聽到於文德徵求林源的意見,會診室的一大群專家都有些面面相覷,不少人的目光都瞬間轉移到了林源的身上。
之前郭小民介紹林源的時候只有最跟前的幾個人聽到了,大多數人都不清楚林源的身份,不明白於文德為什麼帶着這麼一個年輕人進了會診室,還讓他看於老爺子的病歷,之前也有人猜測林源的身份,不過卻沒人想到林源竟然也是醫生,這麼年輕的醫生於文德竟然也請了來,難道是病急亂投醫?
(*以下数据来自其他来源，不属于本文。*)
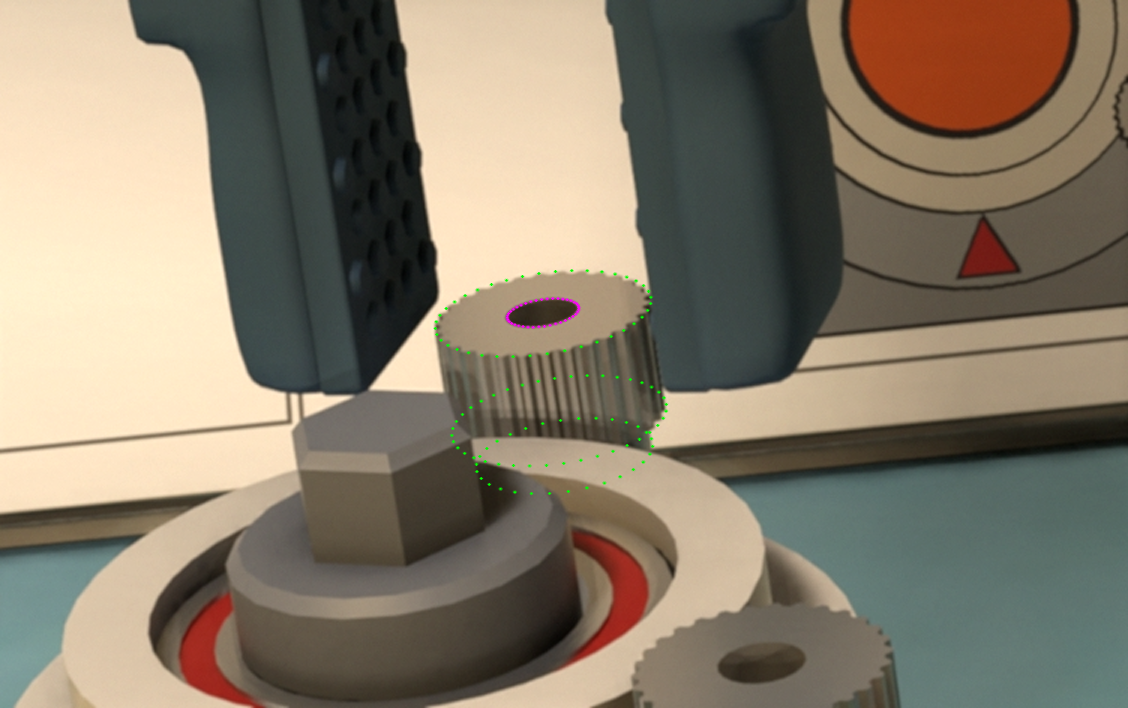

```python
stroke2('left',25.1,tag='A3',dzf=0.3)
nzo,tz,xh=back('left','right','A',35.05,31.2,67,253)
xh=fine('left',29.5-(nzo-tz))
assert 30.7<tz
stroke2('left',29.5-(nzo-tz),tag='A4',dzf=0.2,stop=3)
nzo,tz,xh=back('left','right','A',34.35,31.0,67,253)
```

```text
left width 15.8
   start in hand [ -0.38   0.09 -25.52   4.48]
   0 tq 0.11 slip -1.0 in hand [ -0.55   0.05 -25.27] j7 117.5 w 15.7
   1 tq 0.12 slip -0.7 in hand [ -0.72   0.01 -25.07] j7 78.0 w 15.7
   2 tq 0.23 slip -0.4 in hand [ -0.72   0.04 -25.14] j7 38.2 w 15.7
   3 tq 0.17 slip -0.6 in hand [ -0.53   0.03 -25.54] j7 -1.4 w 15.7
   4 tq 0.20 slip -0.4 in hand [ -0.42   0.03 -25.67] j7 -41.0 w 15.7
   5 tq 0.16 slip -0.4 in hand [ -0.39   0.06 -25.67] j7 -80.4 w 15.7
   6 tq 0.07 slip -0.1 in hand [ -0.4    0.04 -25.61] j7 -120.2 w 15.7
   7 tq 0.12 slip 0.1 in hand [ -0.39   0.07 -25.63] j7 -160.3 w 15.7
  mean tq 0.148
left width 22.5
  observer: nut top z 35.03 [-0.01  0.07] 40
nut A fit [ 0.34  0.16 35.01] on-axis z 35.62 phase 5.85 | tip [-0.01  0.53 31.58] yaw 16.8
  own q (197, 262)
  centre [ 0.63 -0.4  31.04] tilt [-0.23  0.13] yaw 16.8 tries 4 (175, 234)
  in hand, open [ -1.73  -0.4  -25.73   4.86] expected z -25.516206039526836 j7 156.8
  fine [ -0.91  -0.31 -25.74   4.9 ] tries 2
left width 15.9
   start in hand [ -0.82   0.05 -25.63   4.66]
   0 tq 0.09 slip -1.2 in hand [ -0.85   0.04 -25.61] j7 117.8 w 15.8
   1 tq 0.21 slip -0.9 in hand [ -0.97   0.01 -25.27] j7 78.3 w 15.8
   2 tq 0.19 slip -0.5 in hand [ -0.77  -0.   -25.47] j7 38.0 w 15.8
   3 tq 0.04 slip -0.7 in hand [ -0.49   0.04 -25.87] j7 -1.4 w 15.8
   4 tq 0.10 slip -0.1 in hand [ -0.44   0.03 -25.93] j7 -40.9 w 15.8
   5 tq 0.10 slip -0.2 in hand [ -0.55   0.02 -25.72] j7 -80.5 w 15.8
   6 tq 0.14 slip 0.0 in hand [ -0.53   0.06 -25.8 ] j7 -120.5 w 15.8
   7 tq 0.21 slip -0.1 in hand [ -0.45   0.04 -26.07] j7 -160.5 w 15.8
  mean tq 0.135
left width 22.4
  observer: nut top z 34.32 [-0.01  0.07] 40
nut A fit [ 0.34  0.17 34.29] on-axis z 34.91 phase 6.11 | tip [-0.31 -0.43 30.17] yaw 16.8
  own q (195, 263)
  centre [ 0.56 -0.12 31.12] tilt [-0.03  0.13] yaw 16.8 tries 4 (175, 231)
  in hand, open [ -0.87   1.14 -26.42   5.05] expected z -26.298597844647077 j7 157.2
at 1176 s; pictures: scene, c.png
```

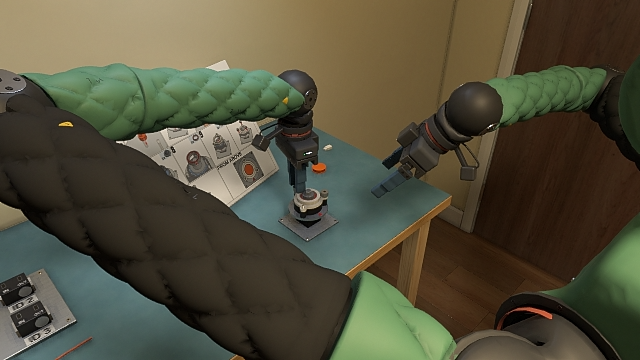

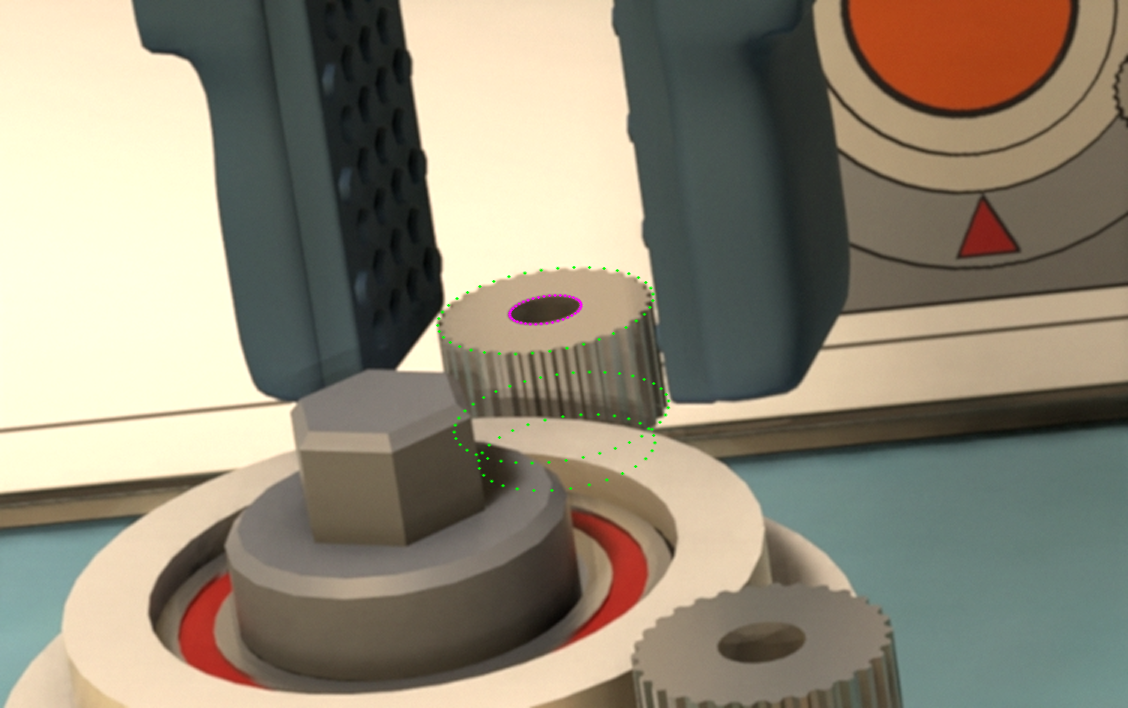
面對眾人的目光,林源很是坦然,他放下手中的病曆本道:「病人的大概情況我已經知道了,不過具體的還需要見了患者才能下結論。」
「我親自帶你去看患者。」於文德冷哼一聲,邁步就往外走去,郭小民急忙跟上,林源也緊跟其後,會診室的一大群專家臉上露出一絲尷尬,院長齊利民微微嘆了一口氣,也急忙跟了上汽,他知道於書記生氣了。
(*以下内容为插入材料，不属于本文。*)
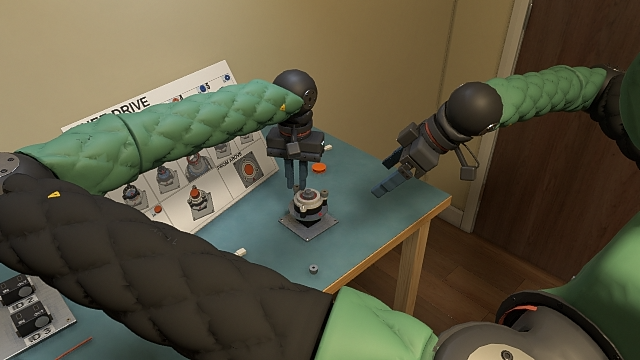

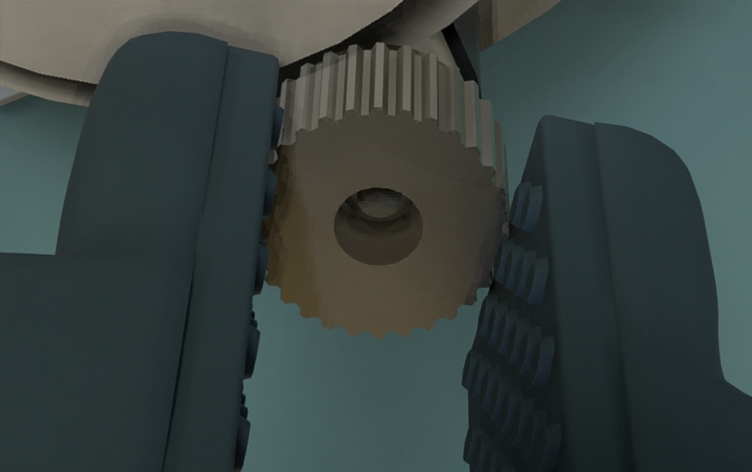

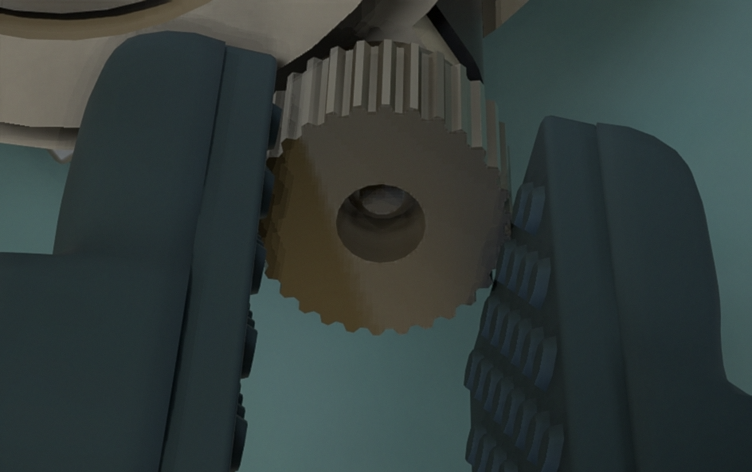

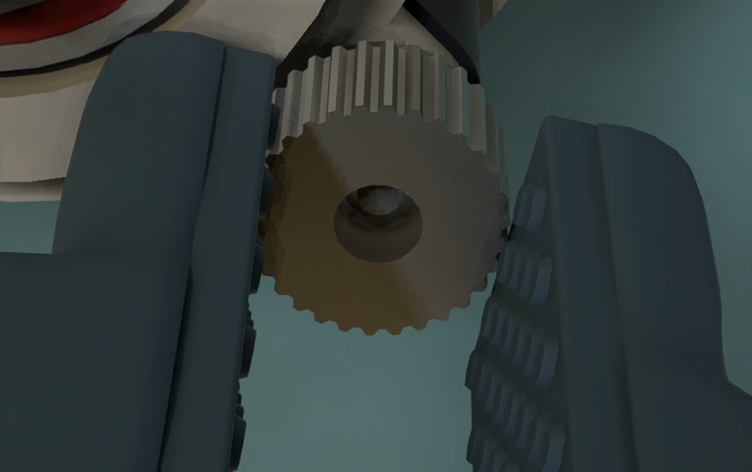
齊利民猜的不錯,於文德確實是生氣了,雖然之前於文德也發現林源有些與眾不同,但是治病這種事並不是看誰與眾不同就可以的,看病最重要的是經驗的資歷,也正是因為如此,在醫療界,年紀是最好的名片,一個人的年齡幾乎就代表了一個人的資歷。
林源年紀輕輕,即便是面對於文德很是坦然,於文德也不敢輕易把自己父親的生命交給林源這個一個年輕人,這簡直太不負責任了。
之前於文德對林源客氣,主要是看在季望樓的面子上,林源畢竟是季望樓以私人名義推薦來的,不看僧面看佛面,即便是他不想讓林源診治,也不能太過怠慢林源,因為在某種程度上講林源也代表着季望樓。
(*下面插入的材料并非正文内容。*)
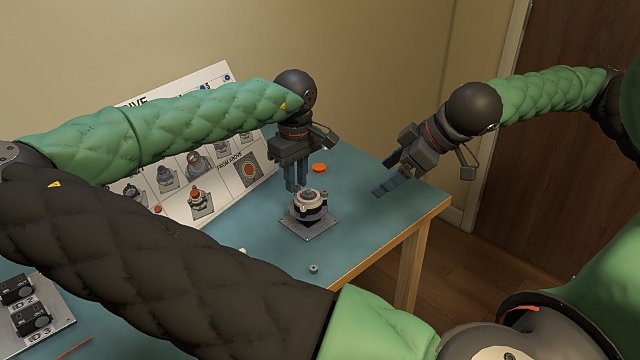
季望樓之前是於老爺子的老下屬這沒錯,但是同時季望樓也是雲家的女婿,是衛生部的一把手,從級別上將和他這位省委一號級別一樣,從前途上講,季望樓比他於文德年輕,同時有着雲家支撐,甚至有可能進入中樞,這樣一位人物關心老爺子的病情推薦了醫生,無論怎麼說也是一個人情。
奈何北江省保健局和省醫院的醫生太不爭氣,那麼一大群人竟然拿不出辦法,如此一來於文德這才徵求林源的意見,一方面是看一看林源有沒有把握,試一試,另一方面其實也是表達對北江省這些醫生的不滿。
林源跟着於文德進了病房,病房很大,裏面有着兩位護士,病床上躺着一位老人,老人七十歲出頭,臉色發黃,躺在病床上打着鼾聲。
「林醫生,麻煩你了。」於文德向林源客氣了一下,林源點了點頭邁步上前,先查看了一下老人的臉色舌苔等症狀。
老人臉色發黃,舌苔發黑,辯題發黃,林源靠近的時候,正在熟睡的老人還偶爾發出叫聲,林源仔細的檢查了一遍,這才拉起老人的胳膊開始給老人診脈。
看着林源開始診脈的架勢,於文德眼睛下意識的一眯,他沒有想到林源竟然還是中醫,這麼年輕的醫生已經很讓人吃驚了,沒想到還是中醫,簡直讓人不敢想像。
中醫和西醫雖然都注重經驗和年齡,但是從某種程度上講,中醫要比西醫難學的多,中醫難學難精,上手難,精通更難,這就導致中醫大夫的年齡普遍偏高,一般有些名氣的中醫大夫至少都是五十歲出頭了,四十歲的知名中醫都很少。
於文德眼睛微迷,不過卻沒有吭聲,倒是跟着進來的一大群專家見狀不少人都是一聲冷哼,覺得於文德真的有些病急亂投醫了,倘若不是於文德身份不同,或許有人已經出聲質問了,找這麼年輕的中醫大夫前來看病,這不是亂彈琴嘛。
林源診脈很是仔細,診了右手之後又換到了左手,足足診了十分鐘左右,這才鬆開手站了起來。
「林醫生,怎麼樣?」於文德雖然對林源不抱希望,卻也很是客氣的問道。
「情況不是很好。」林源搖了搖頭,臉色很是凝重。
聽話聽音,林源說了情況不是很好,卻沒有說根本不能治,因此於文德雖然心情沉重,卻也急忙問道:「不知道有沒有辦法治療?」
「病人的情況很複雜,能不能治好很難說,只能姑且一試,倘若於書記信得過,我可以試着開一個方子,患者要是服了藥明天好轉,那麼就度過了危機,倘若沒有好轉......我也沒辦法了。」